July 29 I Monday

Psalms 49-50

Romans 1

“But where sin increased, grace increased all the more, so that, just as sin reigned in death, so also grace might reign through righteousness to bring eternal life through Jesus Christ our Lord.”   —Romans 5:20-21

 

What happens when we are at the lowest point of our life? In Jesus’s Parable of the Prodigal Son, we read of a son who demanded from his father his share of the inheritance and squandered it in reckless living. Left without a penny in his pocket, and out of desperation, the son takes up a job feeding pigs.

According to the Law of Moses, pigs are considered unclean. In fact, if we were to visit Israel today, there is a law that makes it illegal for the foot of pigs to touch Israeli soil. We see the degradation of the son, a Jewish boy, who, at the lowest point of his life, is in a pig pen. He was so hungry that he would have eaten the food the pigs were being fed but no one gave him anything.

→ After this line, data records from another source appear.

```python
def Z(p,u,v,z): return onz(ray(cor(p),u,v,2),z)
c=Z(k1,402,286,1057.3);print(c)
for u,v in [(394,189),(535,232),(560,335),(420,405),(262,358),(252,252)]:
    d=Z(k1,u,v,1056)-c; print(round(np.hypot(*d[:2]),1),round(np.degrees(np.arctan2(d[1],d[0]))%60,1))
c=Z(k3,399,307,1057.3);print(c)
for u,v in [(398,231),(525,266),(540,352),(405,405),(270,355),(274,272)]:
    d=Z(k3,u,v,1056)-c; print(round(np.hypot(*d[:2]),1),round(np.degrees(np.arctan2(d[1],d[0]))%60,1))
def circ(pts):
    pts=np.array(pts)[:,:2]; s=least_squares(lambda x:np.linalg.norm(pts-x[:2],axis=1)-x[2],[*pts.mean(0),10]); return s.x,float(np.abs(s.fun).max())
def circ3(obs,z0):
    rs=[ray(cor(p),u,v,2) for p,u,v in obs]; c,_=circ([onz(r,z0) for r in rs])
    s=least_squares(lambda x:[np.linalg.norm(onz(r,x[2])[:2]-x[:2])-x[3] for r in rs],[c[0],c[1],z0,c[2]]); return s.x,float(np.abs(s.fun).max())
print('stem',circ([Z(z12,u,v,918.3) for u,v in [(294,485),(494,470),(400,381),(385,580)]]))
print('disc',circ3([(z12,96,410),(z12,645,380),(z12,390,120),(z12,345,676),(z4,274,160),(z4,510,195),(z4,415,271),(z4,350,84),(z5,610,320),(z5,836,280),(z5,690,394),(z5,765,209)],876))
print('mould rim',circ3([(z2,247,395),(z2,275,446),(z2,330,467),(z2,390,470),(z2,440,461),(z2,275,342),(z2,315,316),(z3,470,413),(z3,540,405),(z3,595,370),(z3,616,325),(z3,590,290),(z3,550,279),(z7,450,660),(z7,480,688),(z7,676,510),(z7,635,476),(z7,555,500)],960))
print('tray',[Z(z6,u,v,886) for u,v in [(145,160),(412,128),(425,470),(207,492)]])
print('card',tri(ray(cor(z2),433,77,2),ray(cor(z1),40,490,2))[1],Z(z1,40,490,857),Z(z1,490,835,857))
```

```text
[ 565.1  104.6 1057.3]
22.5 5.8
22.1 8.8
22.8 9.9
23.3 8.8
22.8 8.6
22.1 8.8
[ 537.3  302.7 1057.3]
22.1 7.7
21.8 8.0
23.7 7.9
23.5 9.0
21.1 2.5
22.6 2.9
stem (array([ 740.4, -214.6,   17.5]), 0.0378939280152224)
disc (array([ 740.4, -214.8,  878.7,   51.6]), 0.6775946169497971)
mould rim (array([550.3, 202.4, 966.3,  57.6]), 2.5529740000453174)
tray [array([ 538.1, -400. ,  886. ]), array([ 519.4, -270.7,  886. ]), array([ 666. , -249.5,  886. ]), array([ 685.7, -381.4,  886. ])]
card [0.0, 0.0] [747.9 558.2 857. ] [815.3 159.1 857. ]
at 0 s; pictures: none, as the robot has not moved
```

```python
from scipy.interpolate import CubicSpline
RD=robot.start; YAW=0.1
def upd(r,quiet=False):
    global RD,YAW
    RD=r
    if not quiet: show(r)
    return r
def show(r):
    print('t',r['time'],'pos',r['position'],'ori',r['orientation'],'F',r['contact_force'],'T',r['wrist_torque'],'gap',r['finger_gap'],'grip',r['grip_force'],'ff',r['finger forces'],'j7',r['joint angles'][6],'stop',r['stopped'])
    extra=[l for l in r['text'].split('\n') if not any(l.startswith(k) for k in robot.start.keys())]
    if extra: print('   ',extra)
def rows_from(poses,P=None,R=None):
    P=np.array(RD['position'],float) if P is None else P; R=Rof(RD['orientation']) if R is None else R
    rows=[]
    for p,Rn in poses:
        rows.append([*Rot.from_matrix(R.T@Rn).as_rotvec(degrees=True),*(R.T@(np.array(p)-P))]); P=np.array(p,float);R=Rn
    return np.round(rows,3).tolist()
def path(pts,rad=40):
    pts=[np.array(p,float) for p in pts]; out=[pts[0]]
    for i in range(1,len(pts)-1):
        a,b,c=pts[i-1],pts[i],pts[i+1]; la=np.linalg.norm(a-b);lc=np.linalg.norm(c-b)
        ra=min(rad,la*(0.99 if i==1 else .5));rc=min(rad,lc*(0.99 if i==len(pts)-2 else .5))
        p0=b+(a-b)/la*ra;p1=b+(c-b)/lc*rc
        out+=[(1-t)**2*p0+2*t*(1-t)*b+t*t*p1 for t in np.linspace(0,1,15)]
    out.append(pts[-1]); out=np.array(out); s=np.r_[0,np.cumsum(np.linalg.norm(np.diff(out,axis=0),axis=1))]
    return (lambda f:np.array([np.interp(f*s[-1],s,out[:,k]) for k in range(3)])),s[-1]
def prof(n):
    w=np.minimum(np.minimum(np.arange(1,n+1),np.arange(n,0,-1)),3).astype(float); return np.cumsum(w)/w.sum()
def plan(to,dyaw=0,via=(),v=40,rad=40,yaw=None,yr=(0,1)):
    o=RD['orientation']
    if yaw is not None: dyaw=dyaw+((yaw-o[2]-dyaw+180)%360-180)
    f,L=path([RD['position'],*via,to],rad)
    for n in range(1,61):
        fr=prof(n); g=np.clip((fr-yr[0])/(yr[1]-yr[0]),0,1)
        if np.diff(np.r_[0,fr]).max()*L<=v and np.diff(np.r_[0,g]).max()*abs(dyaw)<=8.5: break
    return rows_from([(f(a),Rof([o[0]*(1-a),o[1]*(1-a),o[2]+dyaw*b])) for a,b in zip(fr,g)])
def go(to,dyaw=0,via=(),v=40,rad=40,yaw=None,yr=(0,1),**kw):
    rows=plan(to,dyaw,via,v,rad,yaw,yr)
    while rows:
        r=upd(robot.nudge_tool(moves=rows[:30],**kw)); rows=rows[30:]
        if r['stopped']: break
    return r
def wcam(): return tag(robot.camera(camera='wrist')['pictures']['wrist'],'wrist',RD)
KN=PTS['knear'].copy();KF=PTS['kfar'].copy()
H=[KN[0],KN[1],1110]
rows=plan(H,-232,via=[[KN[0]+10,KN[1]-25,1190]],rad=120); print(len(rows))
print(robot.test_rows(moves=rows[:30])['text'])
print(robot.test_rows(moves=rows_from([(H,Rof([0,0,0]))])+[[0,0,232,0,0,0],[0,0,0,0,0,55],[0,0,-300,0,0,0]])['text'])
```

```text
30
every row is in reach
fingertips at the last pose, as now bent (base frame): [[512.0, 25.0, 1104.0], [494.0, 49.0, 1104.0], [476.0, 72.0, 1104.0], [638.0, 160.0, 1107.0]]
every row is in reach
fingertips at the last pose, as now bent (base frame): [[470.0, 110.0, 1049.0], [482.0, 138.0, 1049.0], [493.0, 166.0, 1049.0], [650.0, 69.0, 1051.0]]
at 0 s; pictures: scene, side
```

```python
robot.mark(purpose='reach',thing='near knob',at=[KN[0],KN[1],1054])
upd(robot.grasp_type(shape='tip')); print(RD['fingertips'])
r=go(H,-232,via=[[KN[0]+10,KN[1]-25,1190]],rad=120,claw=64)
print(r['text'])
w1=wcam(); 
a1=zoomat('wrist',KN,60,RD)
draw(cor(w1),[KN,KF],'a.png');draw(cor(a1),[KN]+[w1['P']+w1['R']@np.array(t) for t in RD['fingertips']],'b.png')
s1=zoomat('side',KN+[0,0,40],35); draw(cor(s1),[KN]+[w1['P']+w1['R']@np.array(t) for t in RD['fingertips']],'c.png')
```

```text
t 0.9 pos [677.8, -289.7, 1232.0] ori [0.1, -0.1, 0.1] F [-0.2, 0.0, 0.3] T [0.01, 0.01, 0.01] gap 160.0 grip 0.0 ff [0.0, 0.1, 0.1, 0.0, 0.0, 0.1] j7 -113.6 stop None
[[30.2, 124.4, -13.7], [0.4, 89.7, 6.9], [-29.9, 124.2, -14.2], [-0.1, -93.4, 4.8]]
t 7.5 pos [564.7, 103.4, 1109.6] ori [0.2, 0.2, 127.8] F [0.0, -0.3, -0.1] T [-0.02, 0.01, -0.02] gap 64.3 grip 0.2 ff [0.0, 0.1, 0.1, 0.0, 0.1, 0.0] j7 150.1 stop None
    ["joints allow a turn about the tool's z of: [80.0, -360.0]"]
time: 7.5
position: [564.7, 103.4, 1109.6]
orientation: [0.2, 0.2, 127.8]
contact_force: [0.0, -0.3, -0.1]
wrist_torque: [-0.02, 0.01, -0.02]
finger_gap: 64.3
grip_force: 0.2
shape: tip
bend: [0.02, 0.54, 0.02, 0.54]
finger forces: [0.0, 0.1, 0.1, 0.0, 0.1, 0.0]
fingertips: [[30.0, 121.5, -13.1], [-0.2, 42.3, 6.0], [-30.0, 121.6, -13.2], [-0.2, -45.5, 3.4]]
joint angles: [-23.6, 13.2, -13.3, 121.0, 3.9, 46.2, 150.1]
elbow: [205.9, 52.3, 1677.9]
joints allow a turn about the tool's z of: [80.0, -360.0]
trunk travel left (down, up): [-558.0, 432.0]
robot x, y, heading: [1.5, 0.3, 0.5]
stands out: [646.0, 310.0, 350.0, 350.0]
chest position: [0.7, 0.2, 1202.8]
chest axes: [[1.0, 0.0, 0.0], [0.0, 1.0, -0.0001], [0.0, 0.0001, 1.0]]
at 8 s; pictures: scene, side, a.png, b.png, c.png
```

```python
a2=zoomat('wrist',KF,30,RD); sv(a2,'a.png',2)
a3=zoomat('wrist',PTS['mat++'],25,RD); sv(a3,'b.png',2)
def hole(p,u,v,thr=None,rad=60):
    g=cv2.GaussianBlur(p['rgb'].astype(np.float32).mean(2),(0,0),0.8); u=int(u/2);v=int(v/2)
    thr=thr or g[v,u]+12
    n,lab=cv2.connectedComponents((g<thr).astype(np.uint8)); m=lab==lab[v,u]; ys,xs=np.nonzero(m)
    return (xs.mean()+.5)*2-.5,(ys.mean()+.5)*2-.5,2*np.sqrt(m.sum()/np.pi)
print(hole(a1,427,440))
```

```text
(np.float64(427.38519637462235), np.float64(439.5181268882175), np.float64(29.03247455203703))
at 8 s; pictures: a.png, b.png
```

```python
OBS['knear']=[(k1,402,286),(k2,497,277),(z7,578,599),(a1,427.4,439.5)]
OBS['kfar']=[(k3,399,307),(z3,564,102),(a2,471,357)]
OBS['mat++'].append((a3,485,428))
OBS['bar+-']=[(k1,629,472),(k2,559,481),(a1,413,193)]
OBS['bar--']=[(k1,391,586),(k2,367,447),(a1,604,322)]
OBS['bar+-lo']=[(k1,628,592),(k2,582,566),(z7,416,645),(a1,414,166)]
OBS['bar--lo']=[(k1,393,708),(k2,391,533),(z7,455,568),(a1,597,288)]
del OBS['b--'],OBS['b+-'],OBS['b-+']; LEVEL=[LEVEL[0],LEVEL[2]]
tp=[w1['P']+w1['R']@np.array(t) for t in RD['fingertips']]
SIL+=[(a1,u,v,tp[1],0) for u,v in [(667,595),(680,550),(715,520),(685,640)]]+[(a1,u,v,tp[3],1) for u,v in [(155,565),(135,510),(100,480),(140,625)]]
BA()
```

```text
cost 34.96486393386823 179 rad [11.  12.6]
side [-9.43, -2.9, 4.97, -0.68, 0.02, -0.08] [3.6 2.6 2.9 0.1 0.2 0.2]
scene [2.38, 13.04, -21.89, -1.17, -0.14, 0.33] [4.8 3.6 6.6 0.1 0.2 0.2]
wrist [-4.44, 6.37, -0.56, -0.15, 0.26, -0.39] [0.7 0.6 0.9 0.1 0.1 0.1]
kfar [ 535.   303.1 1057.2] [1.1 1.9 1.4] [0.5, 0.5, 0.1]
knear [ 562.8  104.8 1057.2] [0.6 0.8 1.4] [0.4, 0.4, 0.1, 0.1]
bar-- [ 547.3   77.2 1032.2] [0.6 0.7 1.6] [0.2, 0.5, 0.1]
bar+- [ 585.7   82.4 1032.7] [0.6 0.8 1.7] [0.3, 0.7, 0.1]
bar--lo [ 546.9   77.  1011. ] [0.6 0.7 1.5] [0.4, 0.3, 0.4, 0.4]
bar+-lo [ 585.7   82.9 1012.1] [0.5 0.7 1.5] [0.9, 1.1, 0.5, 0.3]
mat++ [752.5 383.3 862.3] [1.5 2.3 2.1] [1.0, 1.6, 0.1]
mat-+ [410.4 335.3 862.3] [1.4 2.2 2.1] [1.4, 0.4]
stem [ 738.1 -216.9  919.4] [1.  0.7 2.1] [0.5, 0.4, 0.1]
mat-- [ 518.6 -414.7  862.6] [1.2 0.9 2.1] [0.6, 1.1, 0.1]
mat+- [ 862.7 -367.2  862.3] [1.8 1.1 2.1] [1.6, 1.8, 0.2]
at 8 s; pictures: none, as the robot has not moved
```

  But then, something happened to the son. It was something that could only happen once he was in the pig pen and not while he was living it up. We are told, “he came to his senses…” (Luke 15:17). We rarely come to ourselves when we are in comfort. It is only when we are in trouble that we truly find our real selves.

God will wait a long time for people to come to themselves. That is why God lets us go and does not stop us. In the parable, when the son asked his father for his inheritance, the father let him go. One of the most frightening things the New Testament teaches about the wrath of God is that He shows it by saying, “I will let you go. I will hand you over.” The Book of Romans tells us, “Therefore God gave them over in the sinful desires of their hearts...” (Romans 1:24).

God’s wrath is shown by letting people go until they find themselves up to their neck in sin, wallowing in a pig pen, because that is when He can get their attention. Where sin abounds, grace abounds even more because that is where we run out of ourselves. When we are alone in a pig pen, there is no person to impress. We can be honest with ourselves. This is what happened to the son when he came to his senses. He saw himself for who he really was—a sinner.

Some of us may have wandered away from God but it is never too late for us to come to our senses in our pig pen and return home to be with the Father. May our hearts turn from our sinful desires and walk in a manner worthy of God’s call for us.

Prayer: Dear God, thank You that You do not abandon me but that Your grace is enough to cover all my sins. Praise You, God.